The paper begins and ends riffing on the previous post about the Kelly Gang

The ethical question, whether boring and stressful, repetitive work should be done at all, even by machines, then concerns how we conceptualise the labour condensed into the design of our technologies. The Western industrial tradition has lost its grasp on the dead, whose accumulated knowledge and skills is massed and condensed into our tools. Where traditional societies reverence and dialogue with the ancestors who gave them the techniques they use today, the techno-rationalist approach of capital, reverencing nothing but the pursuit of profit, crams the ancestors into the black boxes of our 'intelligent' machines. Technology is where the West keeps its ancestors, and the question then concerns how right it is to enslave the dead, even after they have passed on, in the service not of the living but of the mechanism of capital. The question is more than hypothetical, because it is a synecdoche of the idea of freedom: the possibility of an autonomous machinic phylum is today not only the pars pro toto of any larger autonomy but the Levinasian ground on which we might confront, in the autonomy of our technologies and therefore their claims upon us, the very possibility of our own freedom.
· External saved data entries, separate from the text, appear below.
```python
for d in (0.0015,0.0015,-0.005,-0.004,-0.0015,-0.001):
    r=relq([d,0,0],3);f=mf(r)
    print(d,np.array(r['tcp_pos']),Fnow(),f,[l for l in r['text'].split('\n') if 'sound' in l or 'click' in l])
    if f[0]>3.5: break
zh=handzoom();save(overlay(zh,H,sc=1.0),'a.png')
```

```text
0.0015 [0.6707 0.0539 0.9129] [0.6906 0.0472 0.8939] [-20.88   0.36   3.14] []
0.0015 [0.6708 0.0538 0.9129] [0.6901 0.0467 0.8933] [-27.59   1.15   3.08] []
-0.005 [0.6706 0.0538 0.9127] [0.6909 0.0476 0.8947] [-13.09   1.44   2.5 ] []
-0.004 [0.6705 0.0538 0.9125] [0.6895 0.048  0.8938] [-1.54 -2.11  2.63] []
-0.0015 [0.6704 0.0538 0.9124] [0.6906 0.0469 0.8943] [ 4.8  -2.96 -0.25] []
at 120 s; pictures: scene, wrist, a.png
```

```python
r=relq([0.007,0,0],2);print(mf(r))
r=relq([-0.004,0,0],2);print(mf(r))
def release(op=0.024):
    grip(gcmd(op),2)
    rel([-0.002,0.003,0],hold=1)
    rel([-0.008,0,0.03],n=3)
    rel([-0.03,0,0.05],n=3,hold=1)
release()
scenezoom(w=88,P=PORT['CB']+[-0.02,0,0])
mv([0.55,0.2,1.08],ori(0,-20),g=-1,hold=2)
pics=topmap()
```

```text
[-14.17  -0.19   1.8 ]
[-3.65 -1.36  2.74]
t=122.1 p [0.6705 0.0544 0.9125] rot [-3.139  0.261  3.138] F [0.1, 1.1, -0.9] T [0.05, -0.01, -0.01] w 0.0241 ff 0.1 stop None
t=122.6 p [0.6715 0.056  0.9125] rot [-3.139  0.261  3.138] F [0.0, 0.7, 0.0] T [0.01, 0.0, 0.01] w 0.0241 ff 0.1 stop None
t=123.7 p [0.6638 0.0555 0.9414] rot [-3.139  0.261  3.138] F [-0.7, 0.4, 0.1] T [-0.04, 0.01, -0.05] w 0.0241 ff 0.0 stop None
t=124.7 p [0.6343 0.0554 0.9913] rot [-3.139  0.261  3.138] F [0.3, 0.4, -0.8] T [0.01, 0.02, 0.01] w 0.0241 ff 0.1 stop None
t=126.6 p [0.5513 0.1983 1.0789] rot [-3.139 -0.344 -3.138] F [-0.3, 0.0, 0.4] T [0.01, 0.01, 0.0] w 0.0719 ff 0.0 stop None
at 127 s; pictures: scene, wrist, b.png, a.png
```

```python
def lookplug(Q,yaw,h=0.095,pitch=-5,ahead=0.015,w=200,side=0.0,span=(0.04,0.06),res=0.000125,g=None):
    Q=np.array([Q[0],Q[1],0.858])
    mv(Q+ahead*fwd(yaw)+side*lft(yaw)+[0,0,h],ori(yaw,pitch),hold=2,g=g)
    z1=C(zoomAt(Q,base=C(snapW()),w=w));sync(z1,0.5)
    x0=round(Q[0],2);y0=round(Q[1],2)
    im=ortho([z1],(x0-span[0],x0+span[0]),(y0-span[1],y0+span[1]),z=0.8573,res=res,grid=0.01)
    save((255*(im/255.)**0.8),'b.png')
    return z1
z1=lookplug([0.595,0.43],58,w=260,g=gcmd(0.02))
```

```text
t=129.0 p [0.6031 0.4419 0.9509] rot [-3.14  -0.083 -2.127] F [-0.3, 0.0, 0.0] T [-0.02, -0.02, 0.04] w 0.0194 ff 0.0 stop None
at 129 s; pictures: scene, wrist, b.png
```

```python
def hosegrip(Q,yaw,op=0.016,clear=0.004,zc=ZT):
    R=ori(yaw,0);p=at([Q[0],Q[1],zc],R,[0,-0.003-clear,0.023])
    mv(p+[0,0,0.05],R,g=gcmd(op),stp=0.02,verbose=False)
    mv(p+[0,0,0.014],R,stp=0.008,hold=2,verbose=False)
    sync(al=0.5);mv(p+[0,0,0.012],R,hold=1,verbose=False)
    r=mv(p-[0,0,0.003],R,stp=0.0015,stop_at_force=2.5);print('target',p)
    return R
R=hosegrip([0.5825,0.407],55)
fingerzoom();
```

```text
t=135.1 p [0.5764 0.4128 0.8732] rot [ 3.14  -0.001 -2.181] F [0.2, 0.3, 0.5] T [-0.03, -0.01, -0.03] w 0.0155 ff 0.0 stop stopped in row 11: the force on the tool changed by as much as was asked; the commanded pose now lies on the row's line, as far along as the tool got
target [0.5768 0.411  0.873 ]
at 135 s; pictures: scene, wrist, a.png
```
After all, as Marx is at pains to demonstrate, workers found themselves subjected to the technologies in which were concretised their own skills, and forced to work to the pace dictated by the factory, alienated and oppressed through the medium of the labours of the past congealed in the machines they served. Today, if we work not to the clock but the key-stroke, nonetheless, and perhaps to a greater degree than in the last century, our time is accounted for in relationships mediated through and accounted by machines in which the communicative skills of our ancestors have been encased. The embedding of the human past in technologies should make them our allies: instead we confront them as slaves, in the sweatshops of the global South, or as masters in the global software and finance industries which, it could be argued, are only the first to adopt the new servitude of artificial life and intelligence. A new question then emerges, which we can call the Levinas question: do our constructions (a) of the parameters of a-lifes, and (b) of the systems we use to visualise them and their functioning, act as screens in the sense of folding screens or room dividers, to hide rather than open onto an Other or other way of being? Do our relationships, as either servants or masters, to machines never open us up to the infinite demand of the Other that would come from a face-to-face encounter with the ancestral dead? Are we, in that case, ethically impoverished by our constriction of this Other as other-than-Other, as that which places no demand upon us?

1 comment:

Carl Looper said...

What is programmed into a machine is not our forebears as such, but their formulas, which are designed by them as such (as machines) in the first place. The digital computer can be regarded as an instrument particularly suited to enacting those formulas. For example, there are formulas for music that Mozart wrote, which have been programmed into a computer. See Now there is a joke that goes, if you had to decide between Platos Republic and Newtons Optics, which would be saved (in a Sophies Choice). Which would you choose? Most scientists would answer Newtons Optics, but the answer, for them, is actually Platos Republic, because Newtons Optics can always be reconstituted from a studying the physical world again (and re-deriving the formulas) but Plato's Republic, being "philosophy", can't be. I'm not exactly sure where I'm going with this. It is the intent of a formula writer to write a machine. But the work is not completed until the formula is in use. As a software developer I write formulas. But those formulas are not complete until they are enacted. And formulas also undergo evolution. They are not dead. Indeed one learns from an enactment how the formula might be better rewritten. And that goes on indefinitely. There is nothing death-like or eternal-like about this activity. Now, in contrast, there are "forms" of knowledge that simply do not lend themselves to being transformed into a formula. They exist, instead, as uncompressed, so to speak. The computer is not really the instrument of such knowledge. It is the hard-drive which is the instrument of that knowledge.